The quality control metrics from FastQC analysis of 70 cattle sequences. The metrics from all FASTQ files are consolidated using the MultiQC package.

A uniform G.C. content among reads indicates high-quality sequencing, suggesting minimal artifacts or contaminants24. However, in our dataset comprising 70 forward and 70 reverse sequencing files (140 files), all sequenced in the same lane and on the same instrument, Fig. 3d reveals some deviations from the expected distribution of G.C. content in a subset of 23 files (16.43%). These deviations may be attributed to challenges during library preparations15. Notably, despite deviations observed in the G.C. content distribution of some sequencing files, a warning message is acceptable for fewer than 30% of the reads, indicating that the overall data quality remains suitable for subsequent analysis15.

While the quality control for aligned reads is not routinely conducted, it is a valuable tool for gaining additional insights into sample quality. It can help identify problematic samples that might pass the initial raw data quality control checks24. In our data, 99.2% of the reads were successfully mapped to the Bos taurus (ARS-UCD1.2) reference genome (Supplementary file 2). It suggests that most reads were mapped correctly to their corresponding genomic locations.

Quality control for SNP data

After consolidating individual sample VCF files, the joint genotyping analysis yielded 39 million SNPs. To ensure the reliability of these variants and filter out false-positive calls for downstream analyses, we employed a robust machine-learning model called VQSR (https://gatk.broadinstitute.org/hc/en-us/articles/360035531612-Variant-Quality-Score-Recalibration-VQSR). VQSR is a two-step process that involves training a machine learning model using a training dataset and then applying this model to recalibrate the variant quality scores in the primary dataset. VQSR offers several advantages, including improved accuracy, adaptability, comprehensive assessment, and reduced false positives compared to traditional filtering methods.
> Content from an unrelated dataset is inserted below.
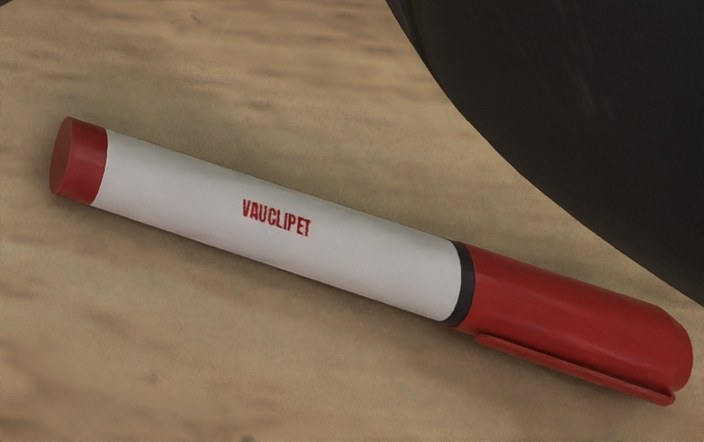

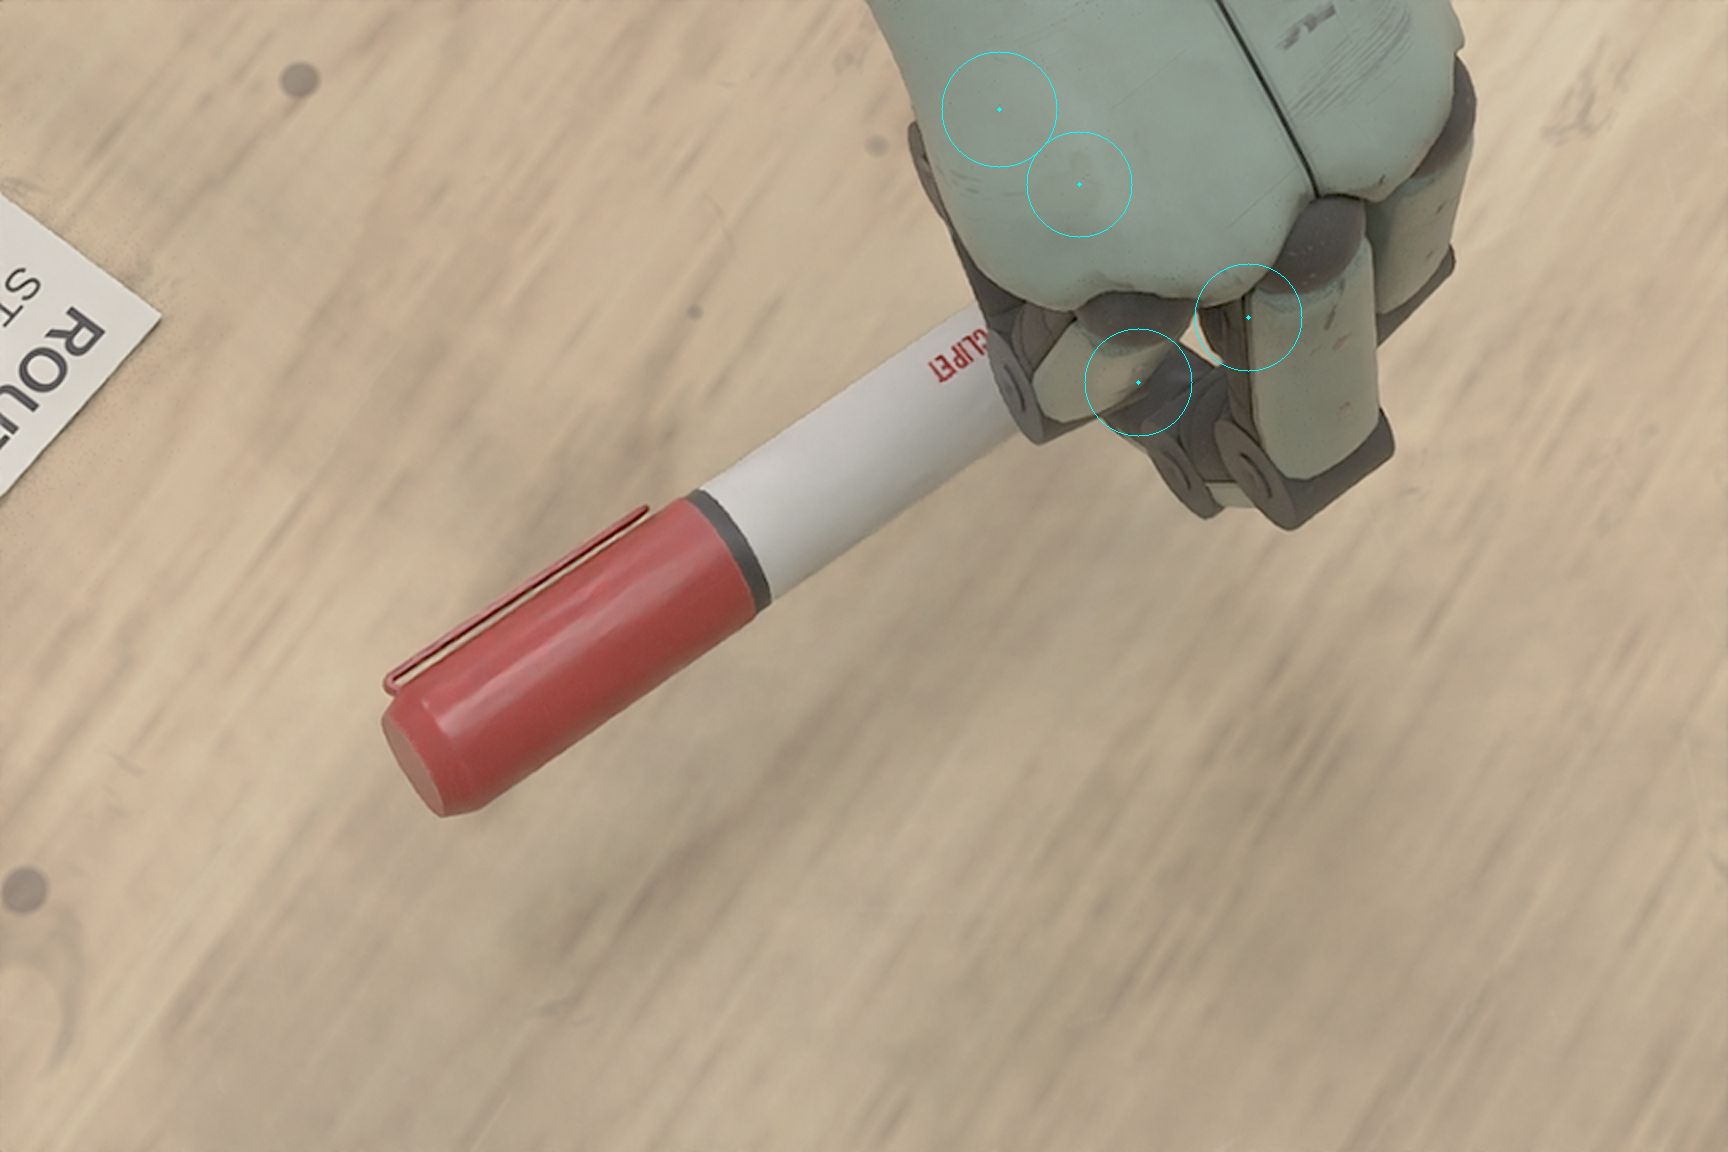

By incorporating VQSR, we optimized the quality control process and enhanced the validity of our variant calls. Specifically, threshold values of 99% retained about 35 million true variants and excluded four million variants as poor/false positive calls. We also computed the transition/transversion (Ti/Tv) ratio and the heterozygosity-to-homozygosity (het/hom) ratio for SNPs passing the 99% threshold. The observed Ti/Tv and het/hom ratios were 2.35 and 1.17, respectively. These metrics are consistent with values reported for other African zebu cattle breeds31.

To investigate the genomic distribution and functional impact of genetic variants, we used the SNPeff variant annotation tool. A significant portion of variants (over 89%) were annotated within intronic and intragenic regions (Table 2). Notably, while the number of SNPs per chromosome correlated with chromosome length32, our study revealed varying SNP densities across chromosomes. For instance, Chromosome 23 showed the highest SNP density (16.65), whereas the X chromosome had the lowest (6.61). These variations are likely attributed to multiple factors, including differences in recombination and mutation rates, genetic drift, demographic influences, selective pressures, and population history33. Despite containing more repetitive regions, the X chromosome experiences heightened selection pressure against genetic variants, driven by hemizygosity in males and X-chromosome inactivation in females. As a result, the X chromosome exhibits a lower SNP density than autosomes. These unique genetic mechanisms and evolutionary dynamics significantly shape the distinct SNP profiles observed between the X chromosome and autosomes34 Table 3.

Table 2 Single Nucleotide Polymorphisms (SNPs) across various annotation categories.
Table 3 Summary of SNPs density in each chromosome.